Inspiration
I was very frustrated with the speed as well as the time and disk space that modern disassemblers take when it comes to creating readable assembly from an executable. With slightly faster disassemblers priced a ridiculous amount, it seemed very difficult to have a tool that is free, open-source, and is able to make light-work of a executable when I needed it to.
What it does
lzd uses a lazy region-based disassembling technique, where instead of disassembling the entire binary, it is parsed into smaller regions that are then passed to worker threads that specifically handle that region and disassemble it asynchronously. Additionally lzd can parse symbols, as well as strings and tokens even quicker, allowing for users to provide a binary and have a disassembly within milliseconds.
How we built it
I build lzd using c17, ncurses (a terminal-based-ui library) as well as capstone (decoding engine).
Challenges we ran into
When using capstone as a github submodule, there were various issues with linking and Makefile mis-interpreting which library was to be linked (apt or vendor/), causing me to spend roughly 2 hours attempting to fix the build issue.
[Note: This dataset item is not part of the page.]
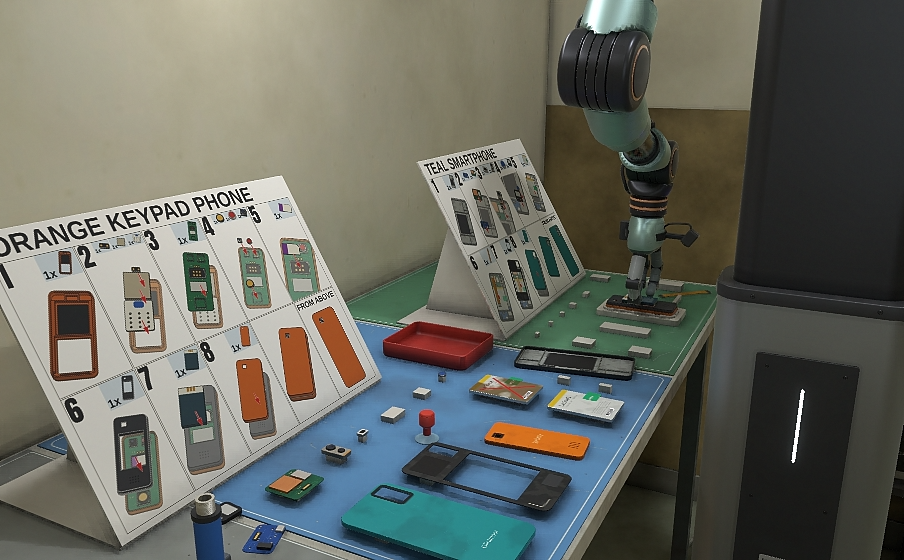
This reduced the amount of time I could have spent making extra features and improving my program.
Accomplishments that we're proud of
This is a posix compliant software that can disassemble any elf-based executable regardless of the home system being unix-based or not. In comparison to competitors like Ghidra or IDA (which costs a ridiculous amount), lzd is a simple, fast, and efficient solution that runs using 1/20th the memory and disk space required per executable, while also being able to disassemble in a fraction of a second.
What we learned
Take things piece by piece and break them down into smaller digestible chunks so that my progress is more developmental and slow instead of sporadic. This took a large toll on my time and effort when it came to writing and figuring out some of the code required for this project.
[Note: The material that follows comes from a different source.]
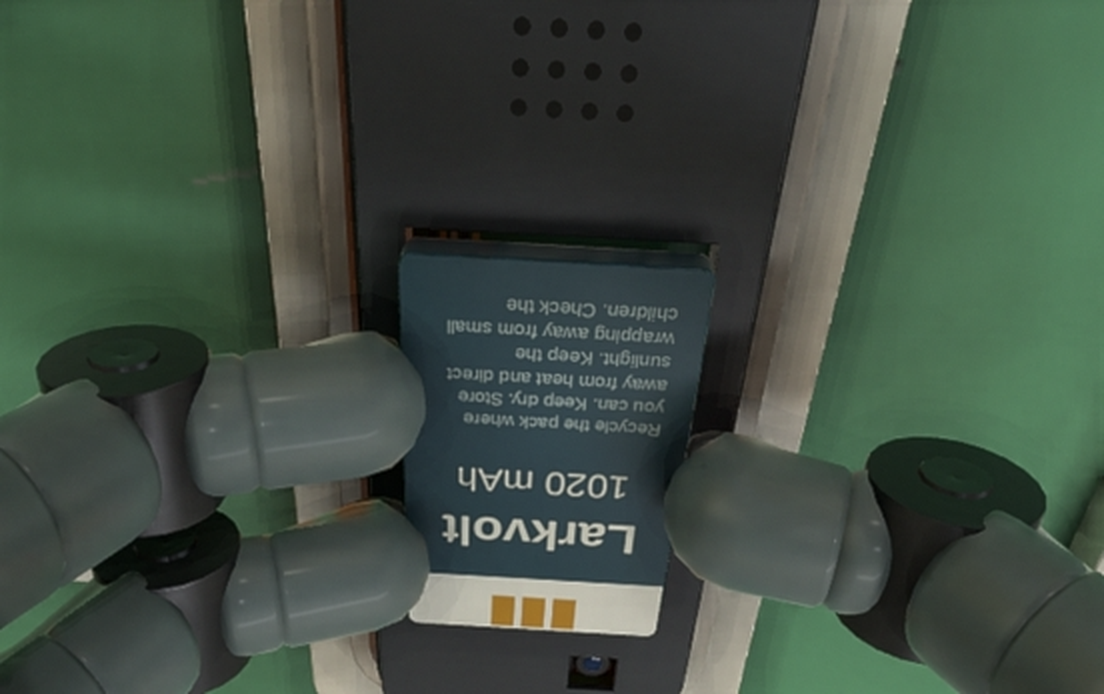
What's next for The Lazy Disassembler
I simply wish I had more time to be able to improve the project even more to add things like semantic analysis (e.g. replacing target names and properly decompiling recognized opcode sequences), target more little-endian based architectures (powerpc & risc-v64) as well as target dwarf and runpe executables so that the program that is posix-compliant can read any operating systems binaries regardless of it being the home system. All of these I will end up doing since this is a project I have wanted to make for a while now and have finally got the time to do so.